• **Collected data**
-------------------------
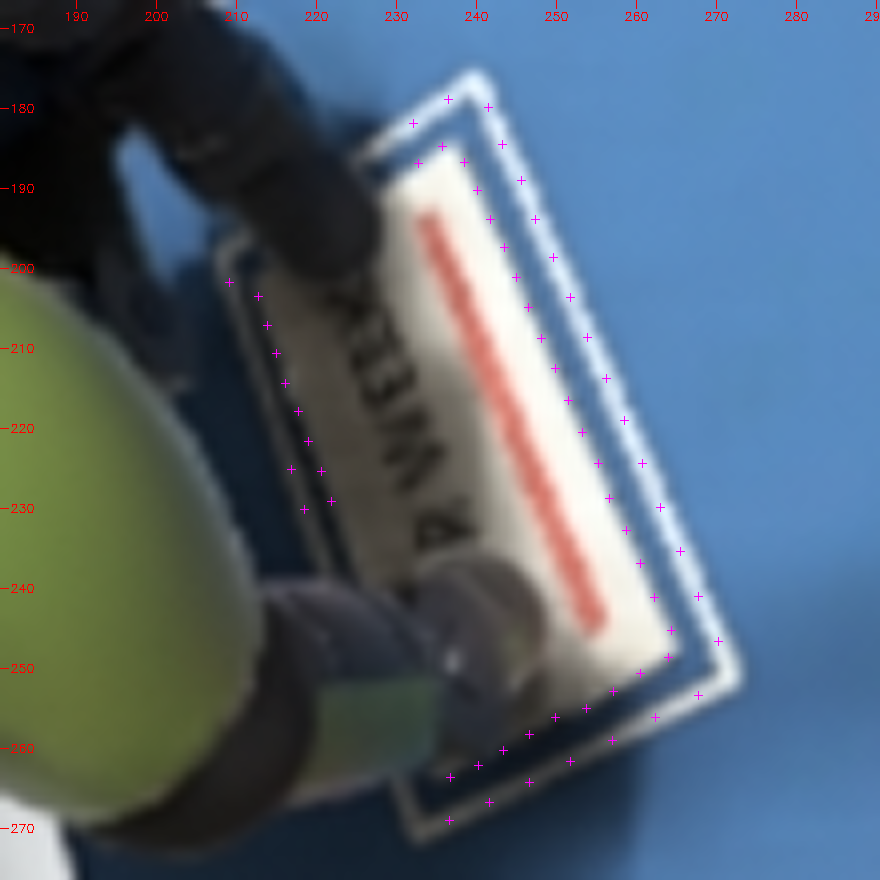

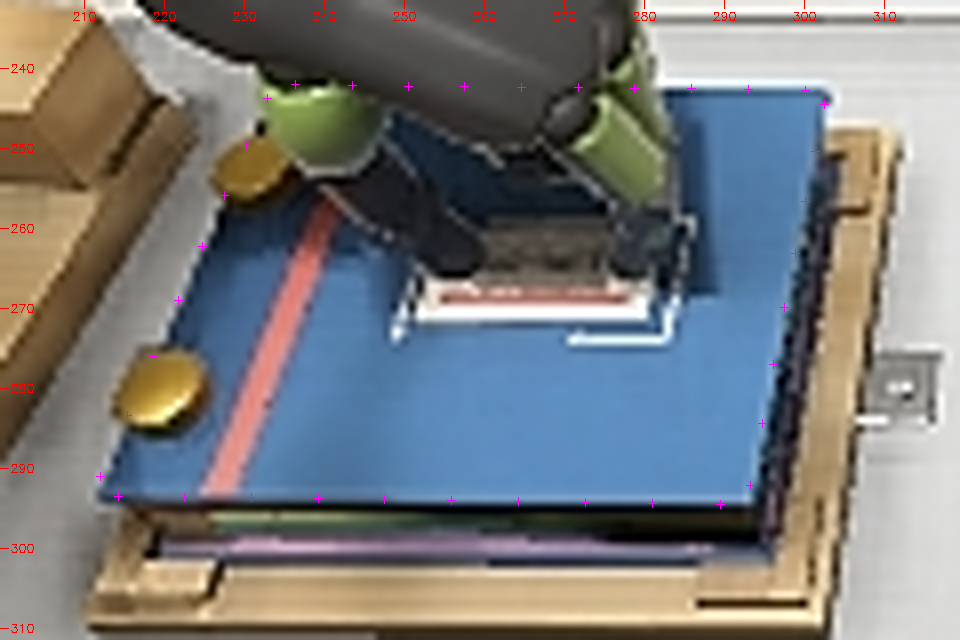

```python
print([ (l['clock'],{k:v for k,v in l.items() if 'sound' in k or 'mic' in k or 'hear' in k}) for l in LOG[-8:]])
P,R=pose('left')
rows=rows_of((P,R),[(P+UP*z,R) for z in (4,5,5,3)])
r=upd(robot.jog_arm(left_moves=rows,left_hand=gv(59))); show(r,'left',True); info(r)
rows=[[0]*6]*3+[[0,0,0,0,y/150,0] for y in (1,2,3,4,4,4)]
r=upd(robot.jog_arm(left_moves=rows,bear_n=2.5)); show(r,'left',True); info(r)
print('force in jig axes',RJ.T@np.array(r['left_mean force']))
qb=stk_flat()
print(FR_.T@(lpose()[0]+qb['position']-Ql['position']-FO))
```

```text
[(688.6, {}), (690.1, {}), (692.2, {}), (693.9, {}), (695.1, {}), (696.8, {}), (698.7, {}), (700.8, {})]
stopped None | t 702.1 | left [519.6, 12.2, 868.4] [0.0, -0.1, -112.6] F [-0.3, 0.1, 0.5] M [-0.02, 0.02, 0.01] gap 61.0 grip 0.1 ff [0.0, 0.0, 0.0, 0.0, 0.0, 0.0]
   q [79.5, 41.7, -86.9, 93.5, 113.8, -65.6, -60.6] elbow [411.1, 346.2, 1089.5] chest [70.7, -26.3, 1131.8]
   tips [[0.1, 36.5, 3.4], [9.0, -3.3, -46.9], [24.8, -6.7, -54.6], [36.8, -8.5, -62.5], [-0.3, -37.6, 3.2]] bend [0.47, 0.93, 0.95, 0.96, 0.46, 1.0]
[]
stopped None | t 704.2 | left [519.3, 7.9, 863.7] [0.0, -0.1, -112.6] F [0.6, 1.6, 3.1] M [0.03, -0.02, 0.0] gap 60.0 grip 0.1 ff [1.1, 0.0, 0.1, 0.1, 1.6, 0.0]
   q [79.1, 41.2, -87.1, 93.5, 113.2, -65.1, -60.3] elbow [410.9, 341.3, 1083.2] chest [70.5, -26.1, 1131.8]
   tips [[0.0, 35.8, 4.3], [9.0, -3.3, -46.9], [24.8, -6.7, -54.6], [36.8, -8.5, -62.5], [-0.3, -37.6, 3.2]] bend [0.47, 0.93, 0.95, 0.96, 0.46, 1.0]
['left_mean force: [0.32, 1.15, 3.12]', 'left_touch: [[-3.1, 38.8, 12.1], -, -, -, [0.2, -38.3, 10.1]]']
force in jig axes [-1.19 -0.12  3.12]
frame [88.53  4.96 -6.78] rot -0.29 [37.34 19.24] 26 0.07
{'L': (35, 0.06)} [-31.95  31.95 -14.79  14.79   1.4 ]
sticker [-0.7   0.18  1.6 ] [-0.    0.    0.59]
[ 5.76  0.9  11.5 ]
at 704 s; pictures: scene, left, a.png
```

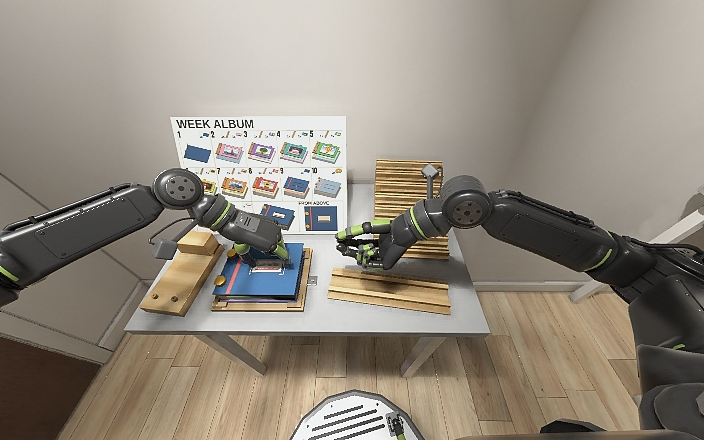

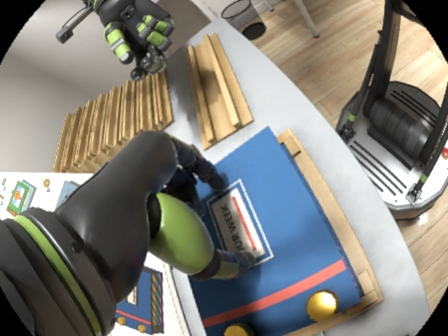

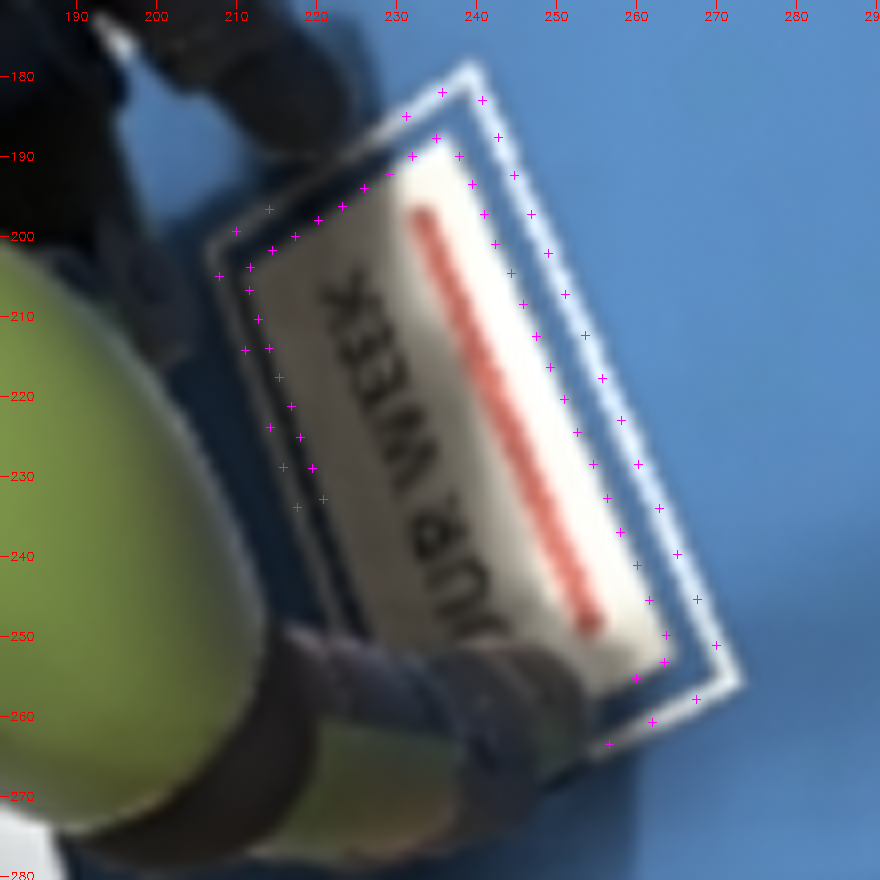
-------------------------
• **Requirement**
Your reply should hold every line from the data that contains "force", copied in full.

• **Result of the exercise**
print('force in jig axes',RJ.T@np.array(r['left_mean force']))
['left_mean force: [0.32, 1.15, 3.12]', 'left_touch: [[-3.1, 38.8, 12.1], -, -, -, [0.2, -38.3, 10.1]]']
force in jig axes [-1.19 -0.12  3.12]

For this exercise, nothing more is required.